West Bend’s Charity Week will help fund a 9/11 memorial in nearby Kewaskum
By Grace Peplinski, Current Staff
The rumors were floating around school: Was West Bend really inviting Kewaskum to its charity dance? And was it because of low turnout in the past?
It’s true that attendance for the charity dance is significantly lower than that of homecoming, but according to Randy Reysen, a social studies teacher at West Bend West High, that was not the reason behind the decision to invite Kewaskum High School students to the charity dance this year. The motive was instead a charitable one.
The annual WBHS Charity Week is devoted to helping people throughout the local community by sponsoring a different charity every day. Charity Week this year will take place March 11-15, with the dance on March 16.
But what makes this year special is the charity for Friday and Saturday’s dance—all the funds are going toward a 9/11 memorial to be built in Kewaskum.
“In 1994, I graduated (from Kewaskum High School) with Andrea Haberman,” Reysen said. “Andrea then got a job in the financial district of Chicago that would take her to the Twin Towers. She was at the Twin Towers on September 11, 2001. She died in the attack.”
A teacher from Kewaskum High School and Andrea’s parents were able to obtain a piece of a beam from the 9/11 ruins. It has been moved from place to place in Kewaskum as a memorial. Now, the community is coming together to raise money for an open air classroom that will also serve as a memorial to all those who died in the attack.

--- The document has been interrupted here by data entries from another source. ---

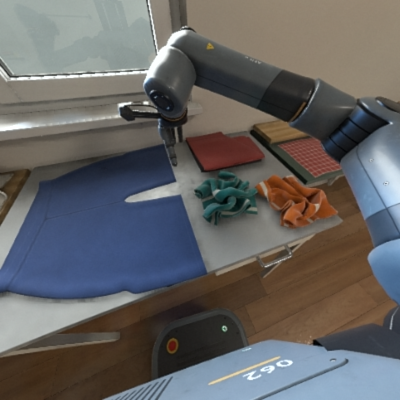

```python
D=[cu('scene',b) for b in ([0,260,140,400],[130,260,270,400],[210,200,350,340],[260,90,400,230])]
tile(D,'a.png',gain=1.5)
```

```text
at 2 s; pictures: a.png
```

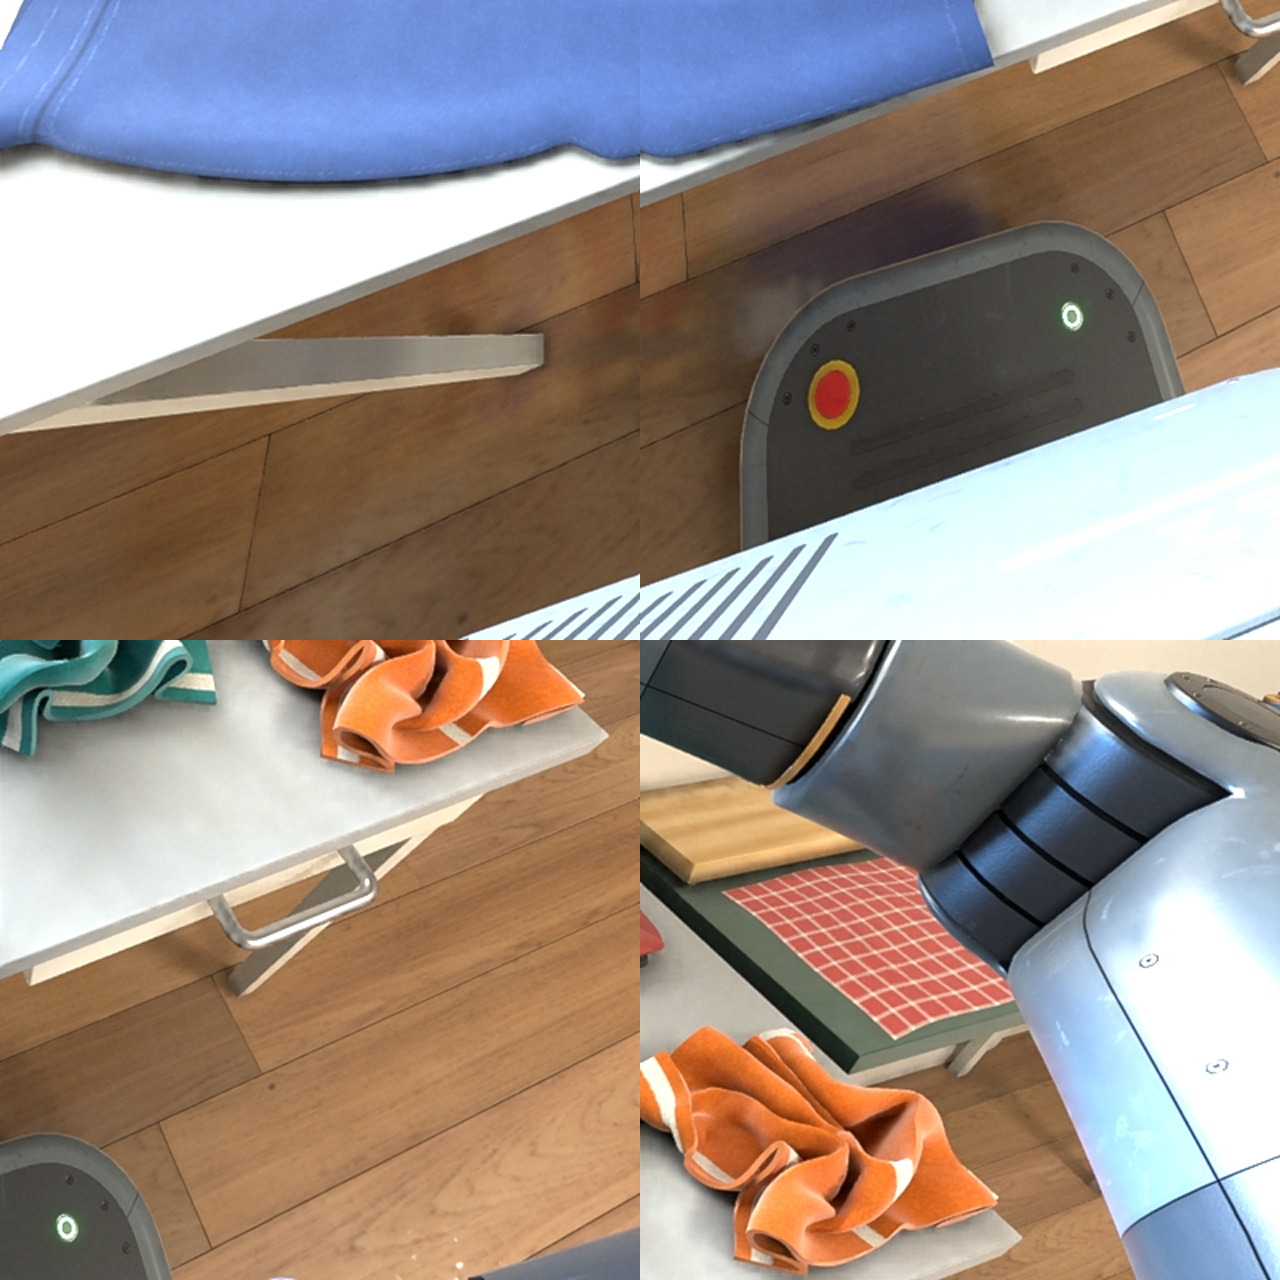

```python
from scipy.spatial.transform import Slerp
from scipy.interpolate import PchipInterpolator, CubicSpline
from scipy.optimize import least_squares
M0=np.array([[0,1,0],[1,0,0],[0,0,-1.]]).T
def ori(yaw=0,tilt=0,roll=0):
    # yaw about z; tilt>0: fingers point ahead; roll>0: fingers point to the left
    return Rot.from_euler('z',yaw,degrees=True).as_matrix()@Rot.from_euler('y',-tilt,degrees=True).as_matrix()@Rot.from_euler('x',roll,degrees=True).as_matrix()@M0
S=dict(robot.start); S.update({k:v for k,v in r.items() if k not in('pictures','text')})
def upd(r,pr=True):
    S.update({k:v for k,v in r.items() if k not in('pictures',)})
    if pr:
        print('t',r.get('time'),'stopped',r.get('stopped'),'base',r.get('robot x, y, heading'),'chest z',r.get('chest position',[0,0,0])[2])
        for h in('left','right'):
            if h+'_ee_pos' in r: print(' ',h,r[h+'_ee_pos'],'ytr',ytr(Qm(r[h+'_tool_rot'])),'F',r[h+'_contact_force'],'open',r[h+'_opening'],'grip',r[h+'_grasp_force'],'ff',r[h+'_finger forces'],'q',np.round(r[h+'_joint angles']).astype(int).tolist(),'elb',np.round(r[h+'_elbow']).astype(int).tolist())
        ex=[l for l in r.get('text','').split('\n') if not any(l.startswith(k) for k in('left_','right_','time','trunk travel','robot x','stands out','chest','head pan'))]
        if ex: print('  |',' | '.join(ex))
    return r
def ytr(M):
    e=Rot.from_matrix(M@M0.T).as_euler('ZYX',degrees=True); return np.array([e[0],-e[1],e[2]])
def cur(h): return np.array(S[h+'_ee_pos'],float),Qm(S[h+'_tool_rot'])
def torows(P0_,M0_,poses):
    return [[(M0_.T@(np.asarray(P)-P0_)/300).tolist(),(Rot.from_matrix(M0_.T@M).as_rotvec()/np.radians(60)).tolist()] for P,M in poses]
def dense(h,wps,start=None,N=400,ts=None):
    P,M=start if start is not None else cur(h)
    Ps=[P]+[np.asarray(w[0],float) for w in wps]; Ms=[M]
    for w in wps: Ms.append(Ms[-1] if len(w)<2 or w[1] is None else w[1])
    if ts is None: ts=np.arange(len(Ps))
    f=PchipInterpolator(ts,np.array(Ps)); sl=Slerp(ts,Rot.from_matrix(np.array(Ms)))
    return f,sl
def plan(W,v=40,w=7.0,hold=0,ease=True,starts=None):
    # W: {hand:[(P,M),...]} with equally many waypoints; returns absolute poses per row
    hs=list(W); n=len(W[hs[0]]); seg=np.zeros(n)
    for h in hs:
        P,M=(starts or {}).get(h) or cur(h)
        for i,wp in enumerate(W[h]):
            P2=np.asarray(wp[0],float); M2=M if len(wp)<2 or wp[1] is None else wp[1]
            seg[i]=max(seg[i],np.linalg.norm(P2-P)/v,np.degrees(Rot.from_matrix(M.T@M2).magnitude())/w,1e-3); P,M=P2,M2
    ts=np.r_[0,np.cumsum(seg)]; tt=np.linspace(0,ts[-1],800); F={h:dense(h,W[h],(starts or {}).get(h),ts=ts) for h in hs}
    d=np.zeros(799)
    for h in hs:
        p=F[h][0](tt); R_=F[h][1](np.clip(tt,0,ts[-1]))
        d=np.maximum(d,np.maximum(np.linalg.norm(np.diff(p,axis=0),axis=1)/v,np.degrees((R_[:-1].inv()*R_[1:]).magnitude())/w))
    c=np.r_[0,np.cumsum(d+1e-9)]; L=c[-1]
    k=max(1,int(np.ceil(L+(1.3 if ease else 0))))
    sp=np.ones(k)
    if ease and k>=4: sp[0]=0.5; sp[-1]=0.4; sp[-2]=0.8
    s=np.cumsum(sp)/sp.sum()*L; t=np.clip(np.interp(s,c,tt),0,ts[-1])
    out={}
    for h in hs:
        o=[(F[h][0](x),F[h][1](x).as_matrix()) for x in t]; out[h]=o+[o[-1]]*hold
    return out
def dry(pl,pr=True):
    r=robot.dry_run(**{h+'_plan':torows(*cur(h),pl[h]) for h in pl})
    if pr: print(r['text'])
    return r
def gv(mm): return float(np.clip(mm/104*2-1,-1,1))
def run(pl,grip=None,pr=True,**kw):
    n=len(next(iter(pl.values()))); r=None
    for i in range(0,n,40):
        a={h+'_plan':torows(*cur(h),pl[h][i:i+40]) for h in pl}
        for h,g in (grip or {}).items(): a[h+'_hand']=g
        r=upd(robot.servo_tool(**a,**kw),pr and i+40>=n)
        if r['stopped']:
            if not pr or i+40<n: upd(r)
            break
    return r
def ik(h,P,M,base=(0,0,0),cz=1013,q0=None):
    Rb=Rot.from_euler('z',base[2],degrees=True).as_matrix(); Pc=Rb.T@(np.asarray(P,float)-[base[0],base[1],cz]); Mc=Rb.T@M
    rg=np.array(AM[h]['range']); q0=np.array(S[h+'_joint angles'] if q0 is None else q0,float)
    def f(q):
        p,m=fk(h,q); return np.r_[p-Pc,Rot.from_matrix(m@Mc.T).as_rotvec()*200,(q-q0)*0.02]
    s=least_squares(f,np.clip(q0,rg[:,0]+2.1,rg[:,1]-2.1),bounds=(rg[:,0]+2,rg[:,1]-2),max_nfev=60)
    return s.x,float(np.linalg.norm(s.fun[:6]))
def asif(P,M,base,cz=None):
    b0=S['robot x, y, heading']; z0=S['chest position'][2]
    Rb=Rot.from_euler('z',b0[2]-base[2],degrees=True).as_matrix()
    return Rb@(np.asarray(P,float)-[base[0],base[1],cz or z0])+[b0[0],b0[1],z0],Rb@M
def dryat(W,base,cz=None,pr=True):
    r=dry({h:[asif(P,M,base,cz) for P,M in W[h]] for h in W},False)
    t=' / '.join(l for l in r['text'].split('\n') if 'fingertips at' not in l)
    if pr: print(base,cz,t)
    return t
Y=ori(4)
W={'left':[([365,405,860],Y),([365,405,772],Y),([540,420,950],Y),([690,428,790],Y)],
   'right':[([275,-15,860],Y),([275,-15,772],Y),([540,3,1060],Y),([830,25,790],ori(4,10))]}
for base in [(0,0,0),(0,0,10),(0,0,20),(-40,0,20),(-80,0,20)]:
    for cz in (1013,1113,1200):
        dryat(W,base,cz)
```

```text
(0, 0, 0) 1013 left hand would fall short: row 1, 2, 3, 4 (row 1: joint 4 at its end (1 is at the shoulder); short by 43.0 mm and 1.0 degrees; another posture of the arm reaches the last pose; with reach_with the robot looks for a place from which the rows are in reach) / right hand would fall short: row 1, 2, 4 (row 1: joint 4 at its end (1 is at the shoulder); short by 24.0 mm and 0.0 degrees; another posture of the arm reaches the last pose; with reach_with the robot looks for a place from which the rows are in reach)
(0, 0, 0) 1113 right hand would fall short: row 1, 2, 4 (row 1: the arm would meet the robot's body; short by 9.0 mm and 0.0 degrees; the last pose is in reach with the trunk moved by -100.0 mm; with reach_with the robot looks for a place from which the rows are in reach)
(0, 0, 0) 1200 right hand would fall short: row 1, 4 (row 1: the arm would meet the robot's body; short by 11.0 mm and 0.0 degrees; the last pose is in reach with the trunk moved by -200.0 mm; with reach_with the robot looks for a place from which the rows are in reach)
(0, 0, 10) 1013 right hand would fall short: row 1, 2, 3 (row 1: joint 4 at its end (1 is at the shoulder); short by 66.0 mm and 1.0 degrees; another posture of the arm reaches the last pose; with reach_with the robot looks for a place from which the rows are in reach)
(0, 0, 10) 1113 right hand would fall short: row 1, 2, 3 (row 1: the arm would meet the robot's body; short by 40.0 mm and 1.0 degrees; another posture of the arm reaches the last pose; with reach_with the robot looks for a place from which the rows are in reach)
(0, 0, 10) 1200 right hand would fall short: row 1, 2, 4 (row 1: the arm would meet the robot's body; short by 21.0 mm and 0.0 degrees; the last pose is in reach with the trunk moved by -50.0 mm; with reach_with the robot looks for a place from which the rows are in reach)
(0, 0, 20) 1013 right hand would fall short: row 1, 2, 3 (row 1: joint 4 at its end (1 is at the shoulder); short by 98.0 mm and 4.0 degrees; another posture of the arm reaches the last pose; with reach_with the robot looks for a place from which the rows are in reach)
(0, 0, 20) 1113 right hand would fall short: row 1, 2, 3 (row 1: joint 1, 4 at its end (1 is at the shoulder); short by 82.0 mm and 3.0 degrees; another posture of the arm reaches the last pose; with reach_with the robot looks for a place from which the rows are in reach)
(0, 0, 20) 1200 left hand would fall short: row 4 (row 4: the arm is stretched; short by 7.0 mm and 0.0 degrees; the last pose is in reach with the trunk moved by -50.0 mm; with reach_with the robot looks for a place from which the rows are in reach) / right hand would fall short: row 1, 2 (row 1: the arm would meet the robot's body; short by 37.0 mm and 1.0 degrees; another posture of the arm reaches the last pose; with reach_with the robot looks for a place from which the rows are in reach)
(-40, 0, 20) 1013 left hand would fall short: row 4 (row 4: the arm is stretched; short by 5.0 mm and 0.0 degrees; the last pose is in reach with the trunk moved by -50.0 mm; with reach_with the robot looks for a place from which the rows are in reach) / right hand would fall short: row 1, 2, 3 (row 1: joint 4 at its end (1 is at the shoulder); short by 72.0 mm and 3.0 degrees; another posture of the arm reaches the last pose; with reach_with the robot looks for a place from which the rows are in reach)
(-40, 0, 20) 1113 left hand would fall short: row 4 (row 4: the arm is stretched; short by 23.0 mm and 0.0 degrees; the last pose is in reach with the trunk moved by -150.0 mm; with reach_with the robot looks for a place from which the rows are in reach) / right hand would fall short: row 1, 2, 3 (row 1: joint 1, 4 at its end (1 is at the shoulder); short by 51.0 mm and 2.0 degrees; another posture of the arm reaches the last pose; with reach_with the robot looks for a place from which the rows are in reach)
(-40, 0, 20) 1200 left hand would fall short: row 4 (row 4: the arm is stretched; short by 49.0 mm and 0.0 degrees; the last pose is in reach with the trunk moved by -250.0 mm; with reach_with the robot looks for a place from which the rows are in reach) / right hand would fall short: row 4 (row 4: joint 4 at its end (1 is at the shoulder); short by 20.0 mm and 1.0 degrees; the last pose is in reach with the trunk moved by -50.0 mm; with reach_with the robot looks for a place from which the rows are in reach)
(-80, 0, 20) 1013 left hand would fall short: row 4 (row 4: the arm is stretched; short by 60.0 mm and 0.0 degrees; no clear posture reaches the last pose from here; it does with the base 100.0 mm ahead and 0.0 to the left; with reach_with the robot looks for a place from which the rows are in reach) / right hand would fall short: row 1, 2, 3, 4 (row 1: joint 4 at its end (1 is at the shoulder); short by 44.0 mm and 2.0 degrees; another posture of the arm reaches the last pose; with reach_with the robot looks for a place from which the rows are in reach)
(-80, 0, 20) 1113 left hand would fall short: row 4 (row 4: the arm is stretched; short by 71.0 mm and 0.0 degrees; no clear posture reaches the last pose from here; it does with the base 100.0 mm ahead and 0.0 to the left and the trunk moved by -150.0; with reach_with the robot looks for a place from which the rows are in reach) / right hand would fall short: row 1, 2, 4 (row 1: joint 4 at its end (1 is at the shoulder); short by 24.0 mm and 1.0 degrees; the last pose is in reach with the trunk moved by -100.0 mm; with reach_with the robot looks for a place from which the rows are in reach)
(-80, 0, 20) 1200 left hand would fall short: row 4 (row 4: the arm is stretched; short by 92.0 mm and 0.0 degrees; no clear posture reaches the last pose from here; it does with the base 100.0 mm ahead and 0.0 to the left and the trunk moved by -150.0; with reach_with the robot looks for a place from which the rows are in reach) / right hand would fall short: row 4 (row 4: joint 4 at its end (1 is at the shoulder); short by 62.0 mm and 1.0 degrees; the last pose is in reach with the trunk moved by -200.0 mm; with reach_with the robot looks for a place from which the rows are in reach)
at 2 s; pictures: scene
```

“(It would be) not just a Kewaskum memorial, but a Washington County memorial,” Reysen said. “And we’d create it so that it’s an open air classroom, a destination for people to go, and to reflect on what happened, maybe to reflect on loved ones lost, to reflect on the impact that that day has had on our country. Washington County’s invited, just bring your kids in on a bus, you could have a speaker. There’s going to be this small, open air amphitheater where you can lecture and do talks in the midst of this memorial.”
Because Reysen is a leader of the WBHS student council, a former classmate of Andrea and a teacher hoping to inspire students to honor those that died during the tragedy of 9/11, inviting Kewaskum to this year’s charity dance was all the more meaningful to him.
“Having myself been a 1994 graduate of Kewaskum High School, I thought, ‘I’m in a place where I can help raise the beam,’” Reysen said. “We give so much in charity and I thought it would just be nice if the ‘next door neighbor’ would help out. So in that spirit of cooperation, I wanted to invite Kewaskum to our dance. To give them an opportunity to give money for raising the beam as well. I think it would just be fun! Kind of like a community dance of two very similar school districts coming together.”
Though students were initially confused about the change to invite Kewaskum High School this year, many have come to see it as a positive change.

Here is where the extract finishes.